目を瞑っているときに一番強くみられる。より正確には、目を瞑っているときに「視覚野」で非常に顕著に現れる. 目を閉じると後頭葉で増強.

DMNとアルファ波

反相関の関係

雑念を抑える → DMN抑制 → 前頭アルファ上昇

感覚抑制とアルファ波

  • 後頭部のアルファ波が強いとき、視覚刺激への反応が抑制される
  • 体性感覚野のアルファ波(ミューリズム)が強いとき、触覚刺激への反応が抑制される

💡アルファ波!=リラックス

リラックスの深さは 後頭部α→前頭部θ→δ の連続スペクトル

メディアの影響が強い

  • 1950〜70年代にアルファ波の研究が盛んだった
  • 「ストレスでアルファ波が減り、瞑想でアルファ波が増える」ことが分かった
  • メディアが「アルファ波=癒し・リラックス」と単純化

🌊SMR波

SMR(Sensorimotor Rhythm). 12-15Hzの脳波リズムで、主に運動野(中心溝付近)で観察される

  • 周波数帯域: 12-15 Hz
  • 発生部位: 感覚運動野(中心溝付近)(C3、Cz、C4電極位置)
  • 増加する条件: 身体を静止させている時、運動を抑制している時
  • 関連する状態: 集中、落ち着き、運動抑制

リラックスと集中の中間にある覚醒状態(いわゆる「ゾーン」に入っている状態)に現れる脳波

  • <2025-12-05 Fri 09:51> Museだと前方(AF)に強く現れる. 後方(TP)へは伝搬したと推測.
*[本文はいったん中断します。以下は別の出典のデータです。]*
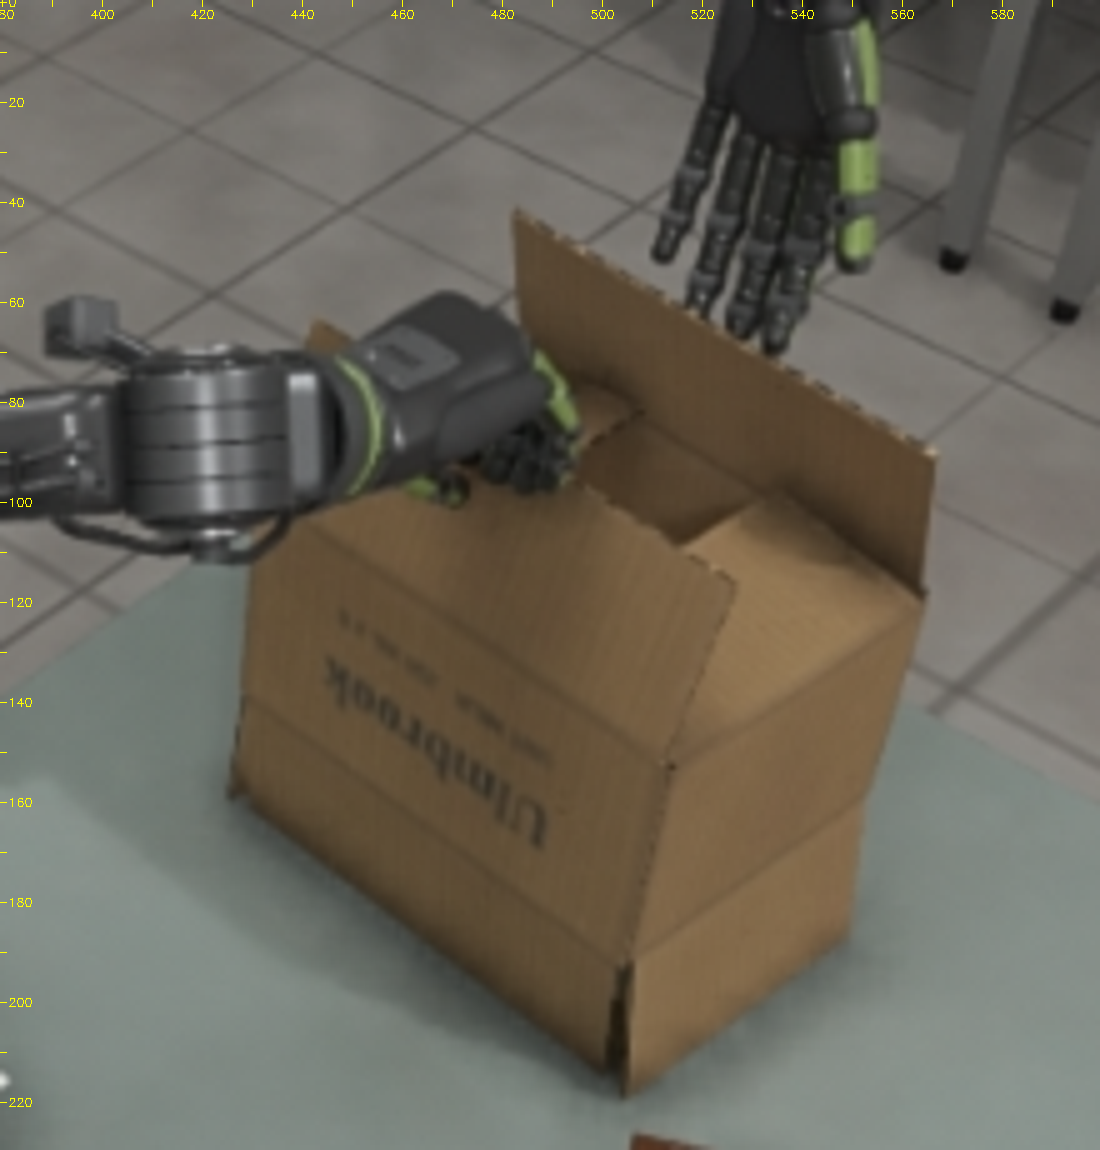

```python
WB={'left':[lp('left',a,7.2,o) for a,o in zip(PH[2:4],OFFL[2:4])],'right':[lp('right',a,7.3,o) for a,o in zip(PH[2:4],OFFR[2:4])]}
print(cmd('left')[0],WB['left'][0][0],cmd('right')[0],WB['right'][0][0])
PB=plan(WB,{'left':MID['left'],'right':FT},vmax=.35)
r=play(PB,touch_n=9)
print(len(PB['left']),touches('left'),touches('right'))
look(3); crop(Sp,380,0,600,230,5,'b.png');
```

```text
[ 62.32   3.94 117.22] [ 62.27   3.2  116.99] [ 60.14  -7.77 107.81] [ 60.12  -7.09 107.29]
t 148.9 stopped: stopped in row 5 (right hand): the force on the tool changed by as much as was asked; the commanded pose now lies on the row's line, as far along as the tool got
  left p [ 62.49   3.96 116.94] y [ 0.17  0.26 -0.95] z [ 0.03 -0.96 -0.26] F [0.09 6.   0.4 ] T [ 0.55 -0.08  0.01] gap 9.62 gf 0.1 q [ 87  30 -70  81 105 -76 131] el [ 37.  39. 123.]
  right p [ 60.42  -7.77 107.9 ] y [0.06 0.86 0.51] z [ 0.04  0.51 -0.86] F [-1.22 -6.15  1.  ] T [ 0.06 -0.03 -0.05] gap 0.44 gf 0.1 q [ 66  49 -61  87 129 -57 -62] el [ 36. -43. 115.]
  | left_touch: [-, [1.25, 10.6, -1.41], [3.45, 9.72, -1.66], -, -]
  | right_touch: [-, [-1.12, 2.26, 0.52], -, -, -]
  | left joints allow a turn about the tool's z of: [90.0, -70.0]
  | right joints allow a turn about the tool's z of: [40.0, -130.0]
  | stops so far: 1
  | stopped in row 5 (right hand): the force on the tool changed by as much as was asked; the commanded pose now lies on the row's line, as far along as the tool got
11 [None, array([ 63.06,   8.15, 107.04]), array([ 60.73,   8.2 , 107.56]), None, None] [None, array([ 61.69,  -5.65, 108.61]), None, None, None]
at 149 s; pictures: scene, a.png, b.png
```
  • メンタルヘルス: SMR波を増やすことで、リラックスと集中が両立するバランスの取れた精神状態を目指すことが可能です
  • ADHD: SMRを増強し、シータ波を抑制するプロトコルが注意力向上に効果的

信号源

  • 筋に「動け!」と指令を送る一次運動野
  • 一次運動野に隣接していて筋や皮膚感覚の情報を受け取る一次体性感覚野
  • C3 ← 中心溝 → C4

一次運動野とアルファ波

運動をしていないでじっとしているときには運動野のあたりでアルファ波が強い. 運動を始めると、そのアルファ波が弱まる(事象関連脱同期, Event-related desynchronization, ERDと呼ばれる現象)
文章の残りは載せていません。